RITTMAN, OHIO -- FastForming.com LLC has relocated to a bigger site and added equipment to meet higher demand for its rapid-turnaround output.

The thermoformer recently moved from Wadsworth, Ohio, four miles away to its new digs in Rittman, said owner James Reedy in a telephone interview.

FastForming specializes in fast mold completion and vacuum forming using proprietary epoxy molds that can be made in a few days.

"Advantages include lower cost, and timing can be significant to get a product to market or to a trade show," he said.

FastForming makes its molds in-house and does vacuum forming with them, but doesn't send the molds out to other thermoformers because it wants to keep its trade secrets close to the vest.

"Our competition is thermoforming using aluminum tools," said Reedy. Aluminum tools take much longer to build and have a higher coefficient of expansion than the epoxy ones, FastForming claims.

The company mainly makes small parts but has gone as big as 4 feet by 6 feet. Housings and intricate moldings are examples of the kind of detail-oriented work the company can do. The technology is especially useful to make families of parts because lead times are so much shorter.

FastForming's epoxy mold technology was developed by Del Reedy, James Reedy's father, some 35 years ago based on experience he had working on high-temperature aerospace components. Del Reedy owns Sandel Products, a Los Angeles thermoformer that uses the same epoxy technology.

FastForming has invested about $600,000 in a new, 12,000-square-foot building and new computer numerically controlled equipment for the Rittman plant. That investment approximates FastForming's recent annual sales. Sandel is about twice as big in annual revenue.

James Reedy moved to Ohio in 1999 to start his business. It formerly was known as Plastics Design and Manufacturing, but because there are several other U.S. firms with that name he decided a few years ago to rename it to FastForming to avoid frequent confusion.

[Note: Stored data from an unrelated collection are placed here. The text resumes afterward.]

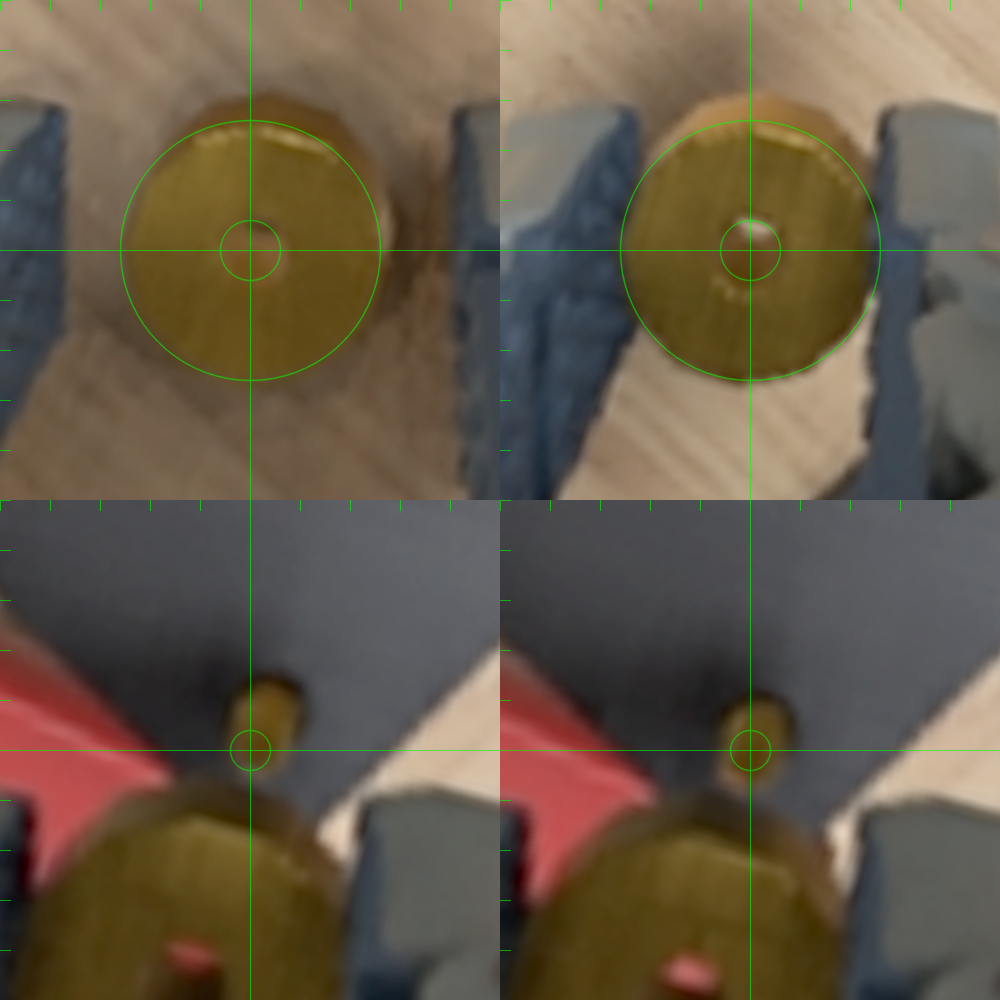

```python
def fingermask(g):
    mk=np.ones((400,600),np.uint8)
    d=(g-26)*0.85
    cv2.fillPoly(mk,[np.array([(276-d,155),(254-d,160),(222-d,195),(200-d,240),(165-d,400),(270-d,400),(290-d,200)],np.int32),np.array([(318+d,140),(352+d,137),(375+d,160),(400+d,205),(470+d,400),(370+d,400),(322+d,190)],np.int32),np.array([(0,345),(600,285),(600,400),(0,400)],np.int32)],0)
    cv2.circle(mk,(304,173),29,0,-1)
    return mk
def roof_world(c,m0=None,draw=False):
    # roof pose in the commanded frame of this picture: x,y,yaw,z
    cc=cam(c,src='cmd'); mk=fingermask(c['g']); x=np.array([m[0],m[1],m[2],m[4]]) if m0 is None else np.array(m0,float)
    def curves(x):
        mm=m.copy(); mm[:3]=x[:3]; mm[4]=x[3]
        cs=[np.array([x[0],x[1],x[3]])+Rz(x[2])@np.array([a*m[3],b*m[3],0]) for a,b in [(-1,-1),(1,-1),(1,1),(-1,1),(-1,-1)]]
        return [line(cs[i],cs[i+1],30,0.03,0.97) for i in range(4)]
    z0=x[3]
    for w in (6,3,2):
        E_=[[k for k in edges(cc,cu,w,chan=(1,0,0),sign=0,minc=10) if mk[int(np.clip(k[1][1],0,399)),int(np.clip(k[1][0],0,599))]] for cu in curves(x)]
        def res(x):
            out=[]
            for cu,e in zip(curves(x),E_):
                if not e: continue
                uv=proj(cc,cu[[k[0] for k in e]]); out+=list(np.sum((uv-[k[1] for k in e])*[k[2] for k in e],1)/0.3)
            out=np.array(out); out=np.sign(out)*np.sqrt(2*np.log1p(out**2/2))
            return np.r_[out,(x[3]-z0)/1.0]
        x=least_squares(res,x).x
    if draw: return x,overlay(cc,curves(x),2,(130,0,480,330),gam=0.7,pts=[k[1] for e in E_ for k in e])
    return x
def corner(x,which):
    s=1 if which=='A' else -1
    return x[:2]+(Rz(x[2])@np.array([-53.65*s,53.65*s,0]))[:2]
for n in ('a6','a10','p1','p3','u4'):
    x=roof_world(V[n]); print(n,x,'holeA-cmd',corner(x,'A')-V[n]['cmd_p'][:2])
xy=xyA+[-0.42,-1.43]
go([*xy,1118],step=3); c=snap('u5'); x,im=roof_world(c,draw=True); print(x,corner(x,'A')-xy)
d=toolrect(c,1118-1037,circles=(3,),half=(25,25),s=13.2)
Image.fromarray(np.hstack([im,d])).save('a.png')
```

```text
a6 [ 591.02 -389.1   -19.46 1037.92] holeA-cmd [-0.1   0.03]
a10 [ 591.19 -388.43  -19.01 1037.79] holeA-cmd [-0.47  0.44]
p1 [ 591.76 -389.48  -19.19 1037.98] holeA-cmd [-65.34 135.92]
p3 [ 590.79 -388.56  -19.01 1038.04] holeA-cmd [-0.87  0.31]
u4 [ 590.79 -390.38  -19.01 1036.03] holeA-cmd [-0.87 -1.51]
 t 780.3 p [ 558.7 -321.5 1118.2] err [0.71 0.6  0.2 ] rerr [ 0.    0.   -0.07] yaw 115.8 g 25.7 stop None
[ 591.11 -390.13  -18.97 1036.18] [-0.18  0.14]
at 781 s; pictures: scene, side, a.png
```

FastForming builds a wood prototype from which it pulls a part for customer approval. It then makes a polyurethane casting from which the hand lay-up epoxy tool is formed. He said the tool withstands numerous cycles.

In addition to the unusual tooling, Del Reedy created vacuum forming machines that extract sheet from the oven, position it over the tool and form the part in less than two seconds, the firm claims. Such speed means many products previously made by pressure forming can now be made by vacuum forming. Vacuum formed parts can also be alternatives to injection molded ones.

The Reedy process can handle a range of sheet, from 0.005 to 0.5 inches thick.